From equation (1) and (2), we get

`lim_(x -> 2^+) f(x) = lim_(x -> 2^+) f(x)`

∴ `lim_(x -> 2) f(x)` exist.

Let x₀ be an arbitrary point such that x₀ < 2.

Then `lim_(x -> x_0) f(x) =  lim_(x -> x_0) x^2`

`lim_(x -> x_0) f(x) =  x_0^2`

`f(x_0) = x_0^2`

∴ `lim_(x -> x_0) f(x) = f(x_0)`

For the point x₀ < 2, we have the limit of the function that exists and is equal to the value of the function at that point.

Since x₀ is an arbitrary point the above result is true for all x < 2.
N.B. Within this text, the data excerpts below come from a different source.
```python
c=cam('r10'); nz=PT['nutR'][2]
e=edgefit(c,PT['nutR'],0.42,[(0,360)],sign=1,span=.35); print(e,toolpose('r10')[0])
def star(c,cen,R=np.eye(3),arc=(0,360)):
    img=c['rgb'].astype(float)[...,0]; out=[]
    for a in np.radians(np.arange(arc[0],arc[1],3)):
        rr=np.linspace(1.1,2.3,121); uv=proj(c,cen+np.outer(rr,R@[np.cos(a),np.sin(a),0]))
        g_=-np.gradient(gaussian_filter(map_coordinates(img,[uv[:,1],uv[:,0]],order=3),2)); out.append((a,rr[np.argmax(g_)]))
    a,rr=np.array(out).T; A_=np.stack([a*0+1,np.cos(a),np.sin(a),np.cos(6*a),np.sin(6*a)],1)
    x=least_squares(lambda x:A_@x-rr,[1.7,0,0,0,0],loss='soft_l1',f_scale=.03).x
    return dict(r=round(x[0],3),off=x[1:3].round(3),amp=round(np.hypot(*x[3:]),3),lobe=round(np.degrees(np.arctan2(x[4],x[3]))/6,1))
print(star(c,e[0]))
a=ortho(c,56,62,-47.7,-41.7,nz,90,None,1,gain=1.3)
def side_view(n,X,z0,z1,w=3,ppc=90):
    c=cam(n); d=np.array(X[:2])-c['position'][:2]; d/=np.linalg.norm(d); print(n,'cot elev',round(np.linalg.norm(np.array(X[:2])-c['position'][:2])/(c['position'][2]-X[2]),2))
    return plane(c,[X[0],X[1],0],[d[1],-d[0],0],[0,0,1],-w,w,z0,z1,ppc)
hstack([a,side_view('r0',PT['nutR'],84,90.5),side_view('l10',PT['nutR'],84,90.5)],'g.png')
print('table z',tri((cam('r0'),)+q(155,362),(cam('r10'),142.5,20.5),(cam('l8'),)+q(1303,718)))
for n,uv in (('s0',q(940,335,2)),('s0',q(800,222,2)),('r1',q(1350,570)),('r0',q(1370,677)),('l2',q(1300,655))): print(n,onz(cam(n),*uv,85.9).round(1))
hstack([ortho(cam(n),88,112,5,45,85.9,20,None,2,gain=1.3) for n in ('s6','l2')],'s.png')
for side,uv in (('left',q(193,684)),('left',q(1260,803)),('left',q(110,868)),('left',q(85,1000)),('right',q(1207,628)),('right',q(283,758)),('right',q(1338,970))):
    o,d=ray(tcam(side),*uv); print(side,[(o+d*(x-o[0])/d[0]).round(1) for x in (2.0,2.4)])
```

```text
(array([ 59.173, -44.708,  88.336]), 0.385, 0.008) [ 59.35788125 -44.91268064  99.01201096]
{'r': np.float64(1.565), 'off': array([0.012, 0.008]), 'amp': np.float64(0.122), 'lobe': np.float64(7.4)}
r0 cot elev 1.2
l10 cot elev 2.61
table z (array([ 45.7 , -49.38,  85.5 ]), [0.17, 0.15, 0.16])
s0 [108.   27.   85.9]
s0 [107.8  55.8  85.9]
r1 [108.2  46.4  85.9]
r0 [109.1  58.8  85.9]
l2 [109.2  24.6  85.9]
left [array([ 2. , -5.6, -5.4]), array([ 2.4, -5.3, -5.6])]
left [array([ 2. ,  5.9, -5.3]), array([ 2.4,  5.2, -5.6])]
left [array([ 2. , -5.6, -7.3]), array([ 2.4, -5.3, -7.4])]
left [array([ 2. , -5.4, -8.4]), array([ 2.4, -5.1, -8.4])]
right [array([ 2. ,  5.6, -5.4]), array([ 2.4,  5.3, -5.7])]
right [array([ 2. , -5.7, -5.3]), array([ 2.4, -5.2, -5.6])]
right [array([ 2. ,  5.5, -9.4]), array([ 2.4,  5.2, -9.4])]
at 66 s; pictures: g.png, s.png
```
∴ f(x) is continuous in `(- oo, 2)`.

Let x₀ be an arbitrary point such that x₀ > 2

Then `lim_(x -> x_0) f(x) =  lim_(x -> x_0) (x + 2)`

= x₀ + 2

`f(x_0) = x_0 + 2`

∴ `lim_(x -> x_0) f(x) = f(x_0)`

∴ For the point x₀ > 2, the limit of the function exists and is equal to the value of the function.

Since x₀ is an arbitrary point the above result is true for all x > 2.

∴ The function is continuous at all points of `(2, oo)`.

Hence the given function is continuous at all points of R.